Embora seja uma condição do Ibama para a instalação do porto, o processo de licenciamento ambiental da rodovia é cercado de possíveis irregularidades: ignorou a necessidade de uma avaliação do Ibama e se baseia em um parecer de técnicos que, achando os estudos ambientais frágeis e incompletos, ressalvaram no próprio documento o “direito de não emitir opinião de valor acerca do processo administrativo de licenciamento”. O responsável por assinar a licença é um funcionário do Instituto Ambiental do Paraná, o IAP, hoje afastado por responder a ações criminais e de improbidade administrativa.
A rodovia é uma das heranças deixadas pelo ex-governador tucano Beto Richa a seu sucessor e aliado, Ratinho Junior, do PSD, e que, após vencer a eleição no primeiro turno, passou a se apresentar como Carlos Massa Ratinho Junior. Eleito sob o slogan “Chegou a hora de mudar”, ele ignorou as inúmeras irregularidades que Ministério Público e entidades ambientalistas já haviam apontado na primeira etapa do licenciamento ambiental da estrada. O licenciamento chegou a ser impedido por uma decisão judicial, derrubada pelo governo no ano passado. O Ministério Público recorreu, mas não há data para o julgamento.
Em fins de 2018, ainda antes de assumir o cargo, Ratinho Junior passou a defender com entusiasmo o porto privado e a rodovia de R$ 309 milhões. Uma vez na cadeira de governador, não tomou medidas para reavaliar o projeto, mesmo com os problemas elencados por ambientalistas e promotores de justiça.
Ao contrário, o político – que já namorou Lula e o PT e se elegeu abraçado à extrema direita de Jair Bolsonaro – procurou uma maneira de justificar o gasto de centenas de milhões de reais do dinheiro público numa obra que parece projetada sob medida para um grupo privado. O governador tem dito que a estrada será feita de qualquer maneira por ser uma reivindicação de moradores de Pontal de Paraná.
Mas o fato é que o projeto da estrada só deslanchou depois de muita pressão do grupo JCR sobre o governo estadual, ainda na época de Richa.
Empresários e governador dizem que oposição à estrada se deve a interesses econômicos.
Pontal do Paraná é um município com 27 mil habitantes, orla de praias retas e mar quase sempre escuro, margeada pela PR-412 e por condomínios e bairros de balneários que, no verão, são o destino de famílias de classe média e média baixa de Curitiba e interior. Na cidade, é mais fácil encontrar apoiadores da estrada e do porto. Preocupada com a falta de emprego, a população local não vê com bons olhos a batalha de ambientalistas e MP contra as obras – especialmente depois que a Techint Engenharia e Construção encerrou a montagem de uma plataforma de petróleo na cidade e dispensou 3 mil trabalhadores em outubro passado.
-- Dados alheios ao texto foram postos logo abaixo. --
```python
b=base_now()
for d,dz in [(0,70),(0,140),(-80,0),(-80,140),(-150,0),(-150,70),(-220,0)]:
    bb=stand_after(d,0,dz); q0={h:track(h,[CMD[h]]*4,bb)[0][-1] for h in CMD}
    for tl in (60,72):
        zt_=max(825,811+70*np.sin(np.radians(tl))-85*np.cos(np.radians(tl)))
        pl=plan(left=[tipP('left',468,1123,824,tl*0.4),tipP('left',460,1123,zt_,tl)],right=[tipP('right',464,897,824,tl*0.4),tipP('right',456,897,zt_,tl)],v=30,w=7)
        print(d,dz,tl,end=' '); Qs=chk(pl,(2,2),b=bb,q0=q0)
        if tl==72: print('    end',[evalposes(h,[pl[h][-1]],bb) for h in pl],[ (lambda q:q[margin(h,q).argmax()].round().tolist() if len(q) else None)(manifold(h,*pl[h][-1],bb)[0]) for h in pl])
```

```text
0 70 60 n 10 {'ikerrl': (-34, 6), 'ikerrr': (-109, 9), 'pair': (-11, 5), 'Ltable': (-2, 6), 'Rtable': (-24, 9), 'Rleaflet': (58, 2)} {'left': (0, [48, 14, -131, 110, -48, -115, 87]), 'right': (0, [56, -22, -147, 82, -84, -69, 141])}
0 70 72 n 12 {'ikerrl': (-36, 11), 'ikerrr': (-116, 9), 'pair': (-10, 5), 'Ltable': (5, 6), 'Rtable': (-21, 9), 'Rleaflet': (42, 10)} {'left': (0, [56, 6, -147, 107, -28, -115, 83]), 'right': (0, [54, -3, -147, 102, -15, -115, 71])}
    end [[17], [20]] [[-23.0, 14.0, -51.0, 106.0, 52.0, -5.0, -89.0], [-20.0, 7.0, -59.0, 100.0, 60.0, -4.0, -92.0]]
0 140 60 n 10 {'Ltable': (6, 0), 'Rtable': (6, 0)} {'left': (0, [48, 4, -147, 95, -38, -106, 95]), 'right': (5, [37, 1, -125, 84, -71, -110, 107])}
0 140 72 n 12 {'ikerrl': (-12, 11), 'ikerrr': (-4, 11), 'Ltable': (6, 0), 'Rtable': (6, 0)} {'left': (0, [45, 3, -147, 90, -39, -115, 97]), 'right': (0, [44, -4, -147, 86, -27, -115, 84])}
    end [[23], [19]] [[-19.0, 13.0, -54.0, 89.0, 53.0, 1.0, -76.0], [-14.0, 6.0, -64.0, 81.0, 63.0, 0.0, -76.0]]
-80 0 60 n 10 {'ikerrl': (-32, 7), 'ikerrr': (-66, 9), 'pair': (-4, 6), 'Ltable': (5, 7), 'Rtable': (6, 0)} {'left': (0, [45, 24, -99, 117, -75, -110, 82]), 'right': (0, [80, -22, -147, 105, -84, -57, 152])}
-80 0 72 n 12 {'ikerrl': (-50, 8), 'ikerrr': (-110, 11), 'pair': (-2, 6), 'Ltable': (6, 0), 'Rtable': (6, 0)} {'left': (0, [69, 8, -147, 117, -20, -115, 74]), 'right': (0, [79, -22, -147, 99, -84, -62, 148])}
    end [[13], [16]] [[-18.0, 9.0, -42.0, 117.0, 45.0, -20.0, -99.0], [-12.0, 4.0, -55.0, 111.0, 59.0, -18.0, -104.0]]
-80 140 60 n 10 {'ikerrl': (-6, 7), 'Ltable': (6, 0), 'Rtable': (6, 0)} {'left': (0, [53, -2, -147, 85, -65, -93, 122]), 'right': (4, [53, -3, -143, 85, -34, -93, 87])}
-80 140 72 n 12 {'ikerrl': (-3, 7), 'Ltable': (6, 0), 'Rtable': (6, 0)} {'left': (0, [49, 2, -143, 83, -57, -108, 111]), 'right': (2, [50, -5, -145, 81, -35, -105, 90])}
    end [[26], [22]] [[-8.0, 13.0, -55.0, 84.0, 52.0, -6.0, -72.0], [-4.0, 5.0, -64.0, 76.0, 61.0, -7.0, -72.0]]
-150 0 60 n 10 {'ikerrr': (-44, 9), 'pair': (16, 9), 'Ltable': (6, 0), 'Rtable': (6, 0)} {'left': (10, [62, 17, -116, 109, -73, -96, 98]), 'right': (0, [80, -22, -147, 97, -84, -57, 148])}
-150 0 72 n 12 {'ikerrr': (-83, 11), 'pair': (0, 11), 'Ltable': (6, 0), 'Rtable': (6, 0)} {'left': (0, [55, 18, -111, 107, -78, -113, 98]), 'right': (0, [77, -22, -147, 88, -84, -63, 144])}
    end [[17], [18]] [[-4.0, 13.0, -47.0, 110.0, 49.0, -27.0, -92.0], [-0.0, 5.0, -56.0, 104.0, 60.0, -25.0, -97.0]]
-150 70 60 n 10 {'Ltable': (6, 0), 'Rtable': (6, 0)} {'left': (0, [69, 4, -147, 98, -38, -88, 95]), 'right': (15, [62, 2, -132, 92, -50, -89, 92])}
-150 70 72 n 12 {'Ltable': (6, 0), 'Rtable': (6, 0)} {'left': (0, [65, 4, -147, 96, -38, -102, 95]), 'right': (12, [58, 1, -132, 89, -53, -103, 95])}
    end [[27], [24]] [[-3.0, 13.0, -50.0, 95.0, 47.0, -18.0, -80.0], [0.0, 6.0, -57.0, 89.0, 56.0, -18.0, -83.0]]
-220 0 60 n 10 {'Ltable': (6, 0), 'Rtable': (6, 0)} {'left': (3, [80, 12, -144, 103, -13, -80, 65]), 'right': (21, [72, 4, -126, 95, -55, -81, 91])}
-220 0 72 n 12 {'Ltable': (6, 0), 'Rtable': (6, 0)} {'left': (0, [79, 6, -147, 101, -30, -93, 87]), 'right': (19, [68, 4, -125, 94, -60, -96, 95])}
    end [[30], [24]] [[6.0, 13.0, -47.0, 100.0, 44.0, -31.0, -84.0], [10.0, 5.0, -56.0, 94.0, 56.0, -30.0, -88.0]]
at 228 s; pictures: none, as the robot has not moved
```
“Com a saída da Techint deixaram de circular em Pontal cerca de R$ 12 milhões por mês. É muito para um município com orçamento anual de R$ 110 milhões”, justifica-se o presidente da Associação Comercial, Industrial e Agrícola da cidade, a Aciapar, Ercio Weschenfelder. Segundo ele, a cidade vive do comércio, que é sazonal: vende bem na temporada de verão e passa o resto do ano às moscas.
Sem apresentar provas, ele disse acreditar que a oposição ao projeto da estrada e do porto é guiada por interesses econômicos: “Eu não tenho dúvida nenhuma que interesses econômicos muito grandes estão por trás disso. Interesses que partem de concorrentes, da nossa cidade-mãe”, me falou, ecoando um discurso também usado por Ratinho Junior. Weschenfelder referiu-se a Paranaguá, a 27 quilômetros dali e sede do maior porto graneleiro do país, que abriga também um terminal de contêineres, vendido recentemente para a estatal chinesa CMPort.